Many CEOs would have been shown the door... or quit. DeNuccio gets credit for sticking it out, and seeing to the company's turnaround on both the financial and technical fronts. First there was Chapter 11 and a restructuring of the debt. (See Redback Goes Chapter 11 and Redback's Ready to Rise Again). Then there was a repositioning of Redback's edge routing products around triple-play services, specifically, video. (See Redback Sharpens SmartEdge, Redback Raises Reliability, and Rethinking B-RAS in an IPTV World?.)
The timing couldn't have been better. DeNuccio has got the vendor on the right track with its repositioned edge routing product, SmartEdge, just as the major carriers are starting to invest in broadband deployments that support advanced services like IPTV. Having led the company out of Chapter 11, he's about to take it to profitability for the first time in its history. (See Redback's DeNuccio: We Can Go It Alone.) The vendor is once again generating buzz, with news of big contract wins and further investment from one of its big shareholders. (See Redback Shares Rock: What's Up? and Redback Boosted by TCV, Verizon Talk.)
Here's another stateswoman finalist in the statesman category (hmm, maybe it's time to change the name of the category?). Pat Russo wins big points for seeing an opportunity to make a mark -- and following through. Lucent has been undergoing years of layoffs and product cuts, and it was time to pick something for the future. By plugging Lucent's vision for IMS (IP Multimedia Subsystem), Russo picked a story and stuck to it. It's a message that was also instrumental in making Lucent a public marketing finalist. (See LR Names Public Marketing Finalists.) It's now clear that Lucent was early in the game and was one of the first to identify the market for offering carriers the tools they need to move to an IMS architecture and the path to fixed/mobile convergence.
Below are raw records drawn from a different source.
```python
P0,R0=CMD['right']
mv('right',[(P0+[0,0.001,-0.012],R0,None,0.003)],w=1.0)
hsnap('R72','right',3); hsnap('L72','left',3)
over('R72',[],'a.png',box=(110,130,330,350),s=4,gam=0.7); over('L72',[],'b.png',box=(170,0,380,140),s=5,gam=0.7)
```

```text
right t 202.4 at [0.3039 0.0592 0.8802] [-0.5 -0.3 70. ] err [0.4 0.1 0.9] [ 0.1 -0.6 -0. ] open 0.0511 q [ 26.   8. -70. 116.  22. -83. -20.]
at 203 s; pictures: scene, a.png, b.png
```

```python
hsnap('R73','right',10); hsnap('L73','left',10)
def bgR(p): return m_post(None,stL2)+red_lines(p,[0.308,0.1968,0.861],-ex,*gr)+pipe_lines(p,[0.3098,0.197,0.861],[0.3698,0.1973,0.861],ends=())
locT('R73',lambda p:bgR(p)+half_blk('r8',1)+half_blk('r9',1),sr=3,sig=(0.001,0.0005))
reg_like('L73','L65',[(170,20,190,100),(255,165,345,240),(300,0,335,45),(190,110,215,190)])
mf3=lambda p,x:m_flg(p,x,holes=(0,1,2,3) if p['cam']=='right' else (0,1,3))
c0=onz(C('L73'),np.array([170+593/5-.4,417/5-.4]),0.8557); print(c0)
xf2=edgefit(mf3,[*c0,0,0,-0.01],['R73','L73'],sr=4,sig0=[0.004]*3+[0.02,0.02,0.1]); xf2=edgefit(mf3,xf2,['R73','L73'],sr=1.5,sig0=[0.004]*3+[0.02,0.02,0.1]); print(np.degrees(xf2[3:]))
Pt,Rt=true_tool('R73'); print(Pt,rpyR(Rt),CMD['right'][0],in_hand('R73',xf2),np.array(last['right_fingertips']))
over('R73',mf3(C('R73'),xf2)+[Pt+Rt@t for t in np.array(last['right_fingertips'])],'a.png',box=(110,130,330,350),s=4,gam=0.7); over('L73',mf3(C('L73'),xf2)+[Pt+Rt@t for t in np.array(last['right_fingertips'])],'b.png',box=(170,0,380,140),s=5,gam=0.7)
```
But the most important thing here is that it's turned into more than just talk -- Russo's strategy has helped the vendor reel in 14 IMS customers and 50 trials, including deals with major North American carriers like (NYSE: BLS) and SBC. (See Lucent Lands BellSouth IMS Deal, Cingular Picks Lucent for IMS, SBC Jumps on Lucent IMS Bandwagon, Lucent in the Lead for Verizon IMS?, Lucent Wins New Contracts, and Lucent Takes IMS to China.)
It would have been easy for Russo to buckle down and focus exclusively on cost-cutting and downsizing. But it's clear that at the same time, she understood the need to pick an area for technical and marketing leadership -- and she took personal ownership of the project.
Volpi, no stranger to this list (he was also a finalist last year), is the man behind the aggressive IP Next-Generation strategy (IP NGN) that has Cisco at the forefront of the migration to IP. As head of the service provider technology group, he's driven the vendor's involvement in a number of major carrier deployments from Sprint Nextel Corp. (NYSE: S) to BT as they move to all-IP networks. (See Cisco, Sprint Renew Vows and Cisco Picked for BT's 21CN.)
Volpi has also been instrumental in Cisco's high-profile acquisition and integration strategy, which of course now includes the $6.9 billion purchase of set-top box maker Scientific-Atlanta Inc. (NYSE: SFA). When the transaction is complete, SFA will become a division of Volpi's group, giving it more more muscle to take on competitors like (NYSE: ALA; Paris: CGEP:PA) in the IPTV space. (See Cisco to Acquire Scientific-Atlanta.)